Reservoir Environmental’s reports were reviewed by Brisnehan and she confirmed the room tested at the Extended Stay America came back positive for meth presence, based on the lab’s results. Brisnehan said the state’s safety standard is below .5 micrograms of meth per 100 square centimeters and the Extended Stay sample came back at .63 micrograms. Fairfield Inn’s sample came back clean.
State officials employ only national board-certified industrial hygienists to perform meth testing and cleanup operations, Brisnehan said. When they come across high residue results that could indicate the presence of a meth lab, law enforcement gets involved, she explained.
If the contamination in a property is severe enough to require cleanup measures such as drywall removal, the structure can be deemed hazardous and shut down.
Brisnehan said it’s difficult to make any conclusions from just one test.
“The results show the sample obtained from the Extended Stay room is above safety standards, but it’s only slightly higher and there’s no telling how long the remnants have been there from just a cotton swab,” Brisnehan said. “It is very possible that meth was smoked at some point in that room, but there is no context for the results from Mr. Fleenor’s test.”
Repeated calls to the Extended Stay Hotel Inc. office in Charlotte, N.C., were not returned.
While taking hotels by surprise with positive meth results could be interpreted as a coercion tactic, Fleenor insists Meth-Busters holds no hidden agenda.
“We are not out to focus on any particular chain of hotels, this is all done at random,” Fleenor said.
“Once we have laboratory results we send them to the property owner of record on the county site. No one is ever happy that this has been discovered.”

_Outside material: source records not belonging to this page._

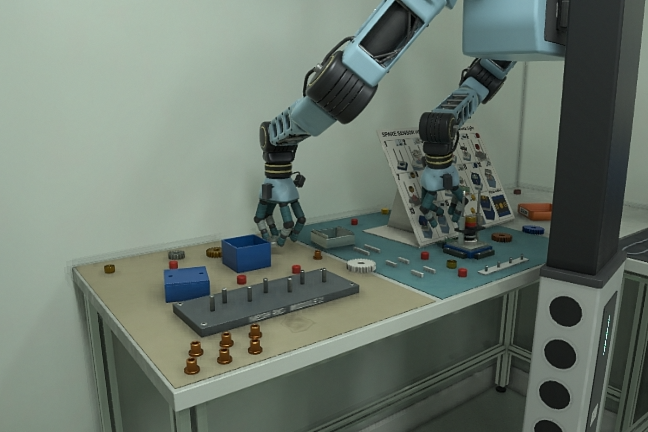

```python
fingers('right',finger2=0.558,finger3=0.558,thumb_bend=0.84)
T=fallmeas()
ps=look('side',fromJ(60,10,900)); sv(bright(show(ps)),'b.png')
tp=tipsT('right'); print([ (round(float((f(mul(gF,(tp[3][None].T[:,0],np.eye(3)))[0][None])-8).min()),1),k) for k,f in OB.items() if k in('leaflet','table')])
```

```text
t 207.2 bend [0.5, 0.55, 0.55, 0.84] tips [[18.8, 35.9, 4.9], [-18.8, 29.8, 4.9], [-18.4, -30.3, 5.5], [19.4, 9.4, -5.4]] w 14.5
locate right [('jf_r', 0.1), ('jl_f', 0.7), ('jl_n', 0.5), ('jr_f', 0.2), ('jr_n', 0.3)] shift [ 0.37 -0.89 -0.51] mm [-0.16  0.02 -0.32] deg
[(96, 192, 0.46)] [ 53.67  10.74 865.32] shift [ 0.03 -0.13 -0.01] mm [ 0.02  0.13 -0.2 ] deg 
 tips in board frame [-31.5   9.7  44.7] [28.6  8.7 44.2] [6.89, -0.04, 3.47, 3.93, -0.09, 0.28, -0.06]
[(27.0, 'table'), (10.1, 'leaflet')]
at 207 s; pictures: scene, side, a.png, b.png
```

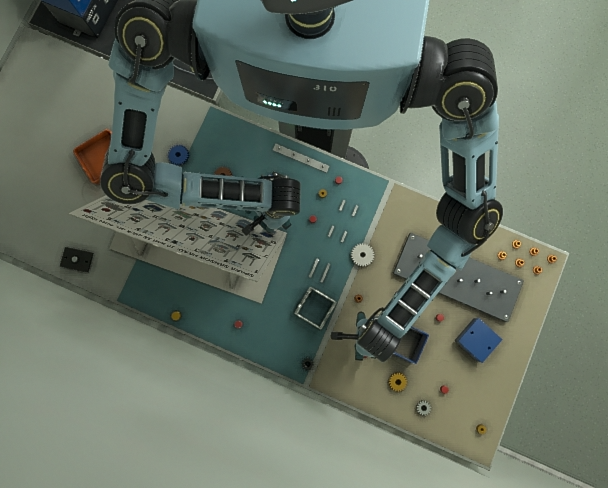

Fleenor sampled a room at the Riviera Motel in Aurora in February. Lab tests showed the sample registered 1.83 micrograms of meth molecules per 100 square centimeters, above federal safety standards.

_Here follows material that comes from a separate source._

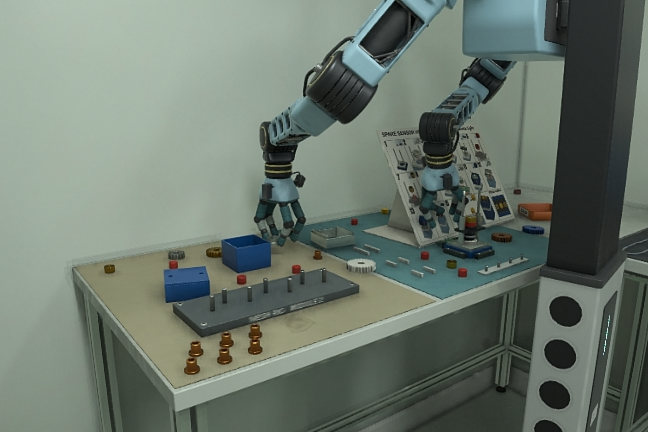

Manager John Fiscus told The Gazette May 23 he did not know about Fleenor’s activities at his motel until a reporter called, but said he plans to take every step necessary to clean up the meth residue. Being taken by surprise upset the motel manager.
“Knowledge is power, so I suppose the service Meth-Busters performs is useful,” Fiscus said. “However, I would have appreciated to be told in advance that Mr. Fleenor rented one of our rooms for this purpose. His tactics seem somewhat disrespectful to me.”

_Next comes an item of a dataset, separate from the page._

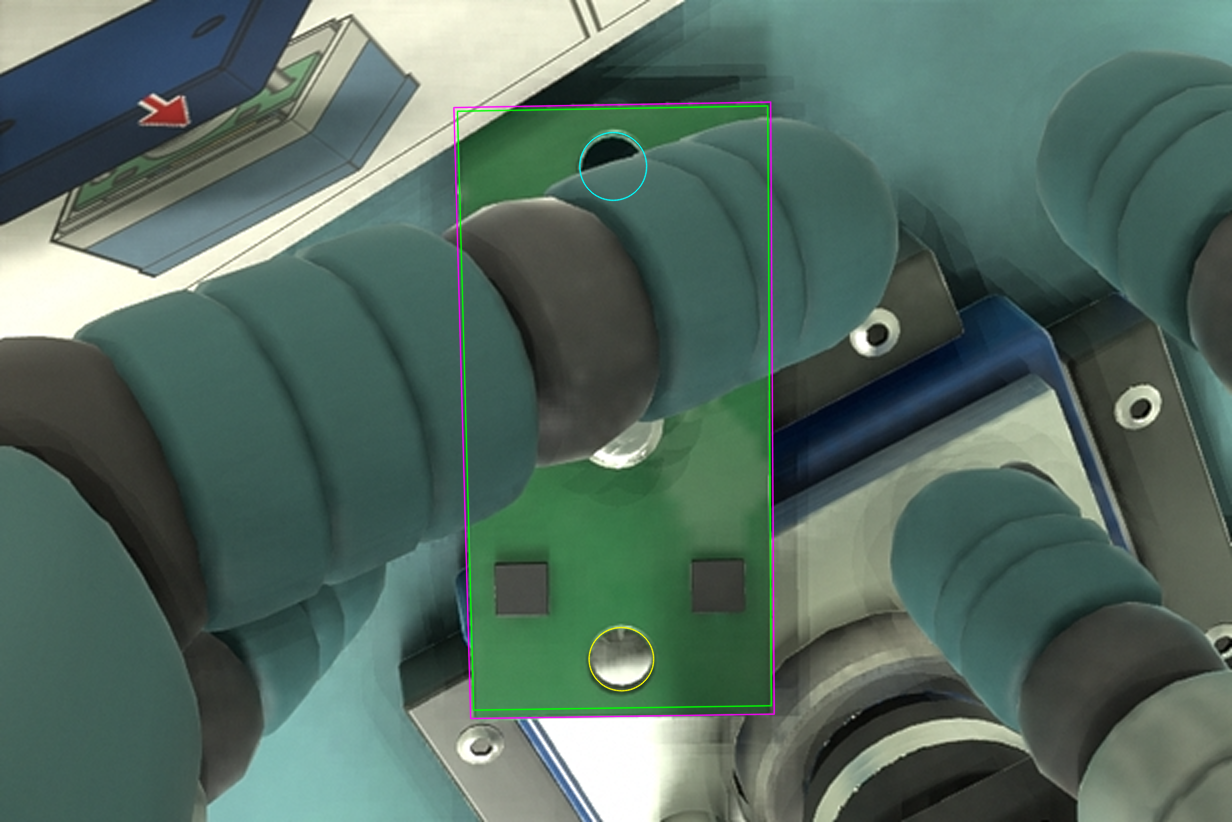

For a regular-sized hotel room, Fleenor said, the cleanup cost can run between $5,000 to $6,000. For a single-family rental home, it’s upwards of $20,000.
The residue from meth use in places like hotel and motel rooms, as well as residential properties, are what concern Fleenor the most.
The chemicals in meth smoke remain on the walls, surfaces and especially the carpets, Fleenor said. His biggest concern is for children whose parents rent a motel room after it’s been occupied by meth users and the dangerous effects that could pose to their health.
“Our motivation is public awareness and to keep children safe from exposure,” Fleenor said.
At an abandoned motel in Thornton, researchers from the National Jewish Medical Research Center simulated prolonged meth smoke contamination. They confirmed that children present in a structure where meth has been smoked will suffer from exposure to airborne meth and surface meth after the fact.
“There’s no easy answer to this problem,” Fleenor said. “The best we can do is keep raising awareness and take it one day at a time.”
“It’s a fine service for people’s information,” Brisnehan said. “But he has to make it clear that his tests do not require clean ups, and they cannot be used for real estate transactions or legal proceedings.”